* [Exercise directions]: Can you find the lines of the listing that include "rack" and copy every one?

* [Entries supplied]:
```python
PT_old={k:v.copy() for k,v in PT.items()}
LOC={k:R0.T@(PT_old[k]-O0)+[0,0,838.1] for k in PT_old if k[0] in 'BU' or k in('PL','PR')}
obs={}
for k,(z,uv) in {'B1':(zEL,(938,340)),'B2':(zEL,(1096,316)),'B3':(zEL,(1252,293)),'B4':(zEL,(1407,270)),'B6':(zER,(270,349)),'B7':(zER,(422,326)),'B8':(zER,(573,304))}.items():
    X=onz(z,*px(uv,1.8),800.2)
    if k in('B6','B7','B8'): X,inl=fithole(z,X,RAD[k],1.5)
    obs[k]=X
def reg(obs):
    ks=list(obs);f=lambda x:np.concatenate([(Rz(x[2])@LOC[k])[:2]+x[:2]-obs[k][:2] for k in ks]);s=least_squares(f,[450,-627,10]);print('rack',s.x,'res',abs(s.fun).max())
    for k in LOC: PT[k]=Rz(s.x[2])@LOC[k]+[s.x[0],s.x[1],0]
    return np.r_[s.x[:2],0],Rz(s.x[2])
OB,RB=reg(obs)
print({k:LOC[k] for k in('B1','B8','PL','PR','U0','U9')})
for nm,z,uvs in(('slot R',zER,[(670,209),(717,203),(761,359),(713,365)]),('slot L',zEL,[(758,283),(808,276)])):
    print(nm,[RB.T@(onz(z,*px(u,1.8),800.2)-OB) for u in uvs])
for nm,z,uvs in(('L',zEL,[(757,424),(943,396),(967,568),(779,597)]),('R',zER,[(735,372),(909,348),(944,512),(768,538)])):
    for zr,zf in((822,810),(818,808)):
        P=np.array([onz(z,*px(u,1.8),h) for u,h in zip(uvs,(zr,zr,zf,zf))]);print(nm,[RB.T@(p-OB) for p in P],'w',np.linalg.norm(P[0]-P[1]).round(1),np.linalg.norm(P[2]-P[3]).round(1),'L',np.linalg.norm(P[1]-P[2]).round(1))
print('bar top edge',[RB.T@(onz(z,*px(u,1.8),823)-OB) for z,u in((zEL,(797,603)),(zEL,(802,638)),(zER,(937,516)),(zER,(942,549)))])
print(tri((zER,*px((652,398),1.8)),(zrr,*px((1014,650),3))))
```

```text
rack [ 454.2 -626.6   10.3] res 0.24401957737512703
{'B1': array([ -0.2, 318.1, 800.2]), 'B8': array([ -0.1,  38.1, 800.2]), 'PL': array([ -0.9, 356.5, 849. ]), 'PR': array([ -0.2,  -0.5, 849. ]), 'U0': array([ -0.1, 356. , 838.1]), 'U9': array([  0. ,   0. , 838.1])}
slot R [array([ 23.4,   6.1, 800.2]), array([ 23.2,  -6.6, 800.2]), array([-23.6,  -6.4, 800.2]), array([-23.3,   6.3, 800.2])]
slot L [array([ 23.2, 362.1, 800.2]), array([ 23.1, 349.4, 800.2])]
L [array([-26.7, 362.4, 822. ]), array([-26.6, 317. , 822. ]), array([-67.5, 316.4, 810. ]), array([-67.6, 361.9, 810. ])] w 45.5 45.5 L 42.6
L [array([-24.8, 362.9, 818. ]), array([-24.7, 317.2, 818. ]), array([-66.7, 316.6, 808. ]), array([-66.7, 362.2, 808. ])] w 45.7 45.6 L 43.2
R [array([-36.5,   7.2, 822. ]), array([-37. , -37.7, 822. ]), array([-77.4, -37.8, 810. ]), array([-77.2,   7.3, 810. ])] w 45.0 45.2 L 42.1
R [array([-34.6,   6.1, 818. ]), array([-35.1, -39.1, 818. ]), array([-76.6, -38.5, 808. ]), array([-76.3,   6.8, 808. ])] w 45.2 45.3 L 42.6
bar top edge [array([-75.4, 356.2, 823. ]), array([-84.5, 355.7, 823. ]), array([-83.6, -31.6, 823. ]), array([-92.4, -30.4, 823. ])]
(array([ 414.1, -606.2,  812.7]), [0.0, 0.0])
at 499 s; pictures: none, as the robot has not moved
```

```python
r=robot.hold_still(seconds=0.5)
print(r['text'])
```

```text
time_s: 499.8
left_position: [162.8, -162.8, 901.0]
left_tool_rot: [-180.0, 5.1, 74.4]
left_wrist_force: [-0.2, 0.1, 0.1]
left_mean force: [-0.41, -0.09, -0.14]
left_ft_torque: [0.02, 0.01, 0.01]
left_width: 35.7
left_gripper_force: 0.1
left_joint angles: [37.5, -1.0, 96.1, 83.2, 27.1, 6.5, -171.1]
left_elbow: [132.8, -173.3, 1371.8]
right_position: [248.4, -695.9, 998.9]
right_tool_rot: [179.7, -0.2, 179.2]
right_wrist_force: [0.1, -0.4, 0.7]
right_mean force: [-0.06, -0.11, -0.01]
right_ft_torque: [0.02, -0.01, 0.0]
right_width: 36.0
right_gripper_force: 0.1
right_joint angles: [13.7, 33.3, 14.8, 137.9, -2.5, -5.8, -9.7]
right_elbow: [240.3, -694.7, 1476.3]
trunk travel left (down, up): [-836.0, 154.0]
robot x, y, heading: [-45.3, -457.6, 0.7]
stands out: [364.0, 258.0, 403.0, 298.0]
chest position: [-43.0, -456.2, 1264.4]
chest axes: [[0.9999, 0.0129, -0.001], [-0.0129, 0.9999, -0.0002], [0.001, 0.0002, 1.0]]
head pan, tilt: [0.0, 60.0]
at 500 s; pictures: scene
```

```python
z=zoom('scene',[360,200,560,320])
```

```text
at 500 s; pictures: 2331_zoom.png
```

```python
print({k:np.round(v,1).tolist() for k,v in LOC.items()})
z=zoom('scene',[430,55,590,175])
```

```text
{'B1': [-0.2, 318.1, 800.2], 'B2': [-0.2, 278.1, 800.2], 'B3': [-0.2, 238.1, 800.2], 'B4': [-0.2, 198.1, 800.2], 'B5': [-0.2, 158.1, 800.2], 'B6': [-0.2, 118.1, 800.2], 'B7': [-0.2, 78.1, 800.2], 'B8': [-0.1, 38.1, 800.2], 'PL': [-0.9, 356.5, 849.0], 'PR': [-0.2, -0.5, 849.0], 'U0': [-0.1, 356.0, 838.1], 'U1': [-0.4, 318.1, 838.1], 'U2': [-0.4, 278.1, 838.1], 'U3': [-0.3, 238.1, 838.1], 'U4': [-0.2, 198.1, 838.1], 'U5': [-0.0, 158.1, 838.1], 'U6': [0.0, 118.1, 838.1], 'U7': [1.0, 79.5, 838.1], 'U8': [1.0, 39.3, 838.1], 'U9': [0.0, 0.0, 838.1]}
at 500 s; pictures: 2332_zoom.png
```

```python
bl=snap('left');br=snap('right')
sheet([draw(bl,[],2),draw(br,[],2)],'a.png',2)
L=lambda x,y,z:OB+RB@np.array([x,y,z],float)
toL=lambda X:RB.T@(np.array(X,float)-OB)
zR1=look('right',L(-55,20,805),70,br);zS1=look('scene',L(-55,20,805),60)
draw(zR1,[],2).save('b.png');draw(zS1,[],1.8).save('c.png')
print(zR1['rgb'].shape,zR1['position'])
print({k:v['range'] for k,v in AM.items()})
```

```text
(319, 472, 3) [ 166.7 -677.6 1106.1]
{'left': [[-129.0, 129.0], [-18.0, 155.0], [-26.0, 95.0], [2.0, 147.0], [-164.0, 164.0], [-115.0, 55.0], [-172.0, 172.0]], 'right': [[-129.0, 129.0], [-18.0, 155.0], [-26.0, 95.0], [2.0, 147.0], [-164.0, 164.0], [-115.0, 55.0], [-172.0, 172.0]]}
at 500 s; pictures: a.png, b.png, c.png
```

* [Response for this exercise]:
    ks=list(obs);f=lambda x:np.concatenate([(Rz(x[2])@LOC[k])[:2]+x[:2]-obs[k][:2] for k in ks]);s=least_squares(f,[450,-627,10]);print('rack',s.x,'res',abs(s.fun).max())
rack [ 454.2 -626.6   10.3] res 0.24401957737512703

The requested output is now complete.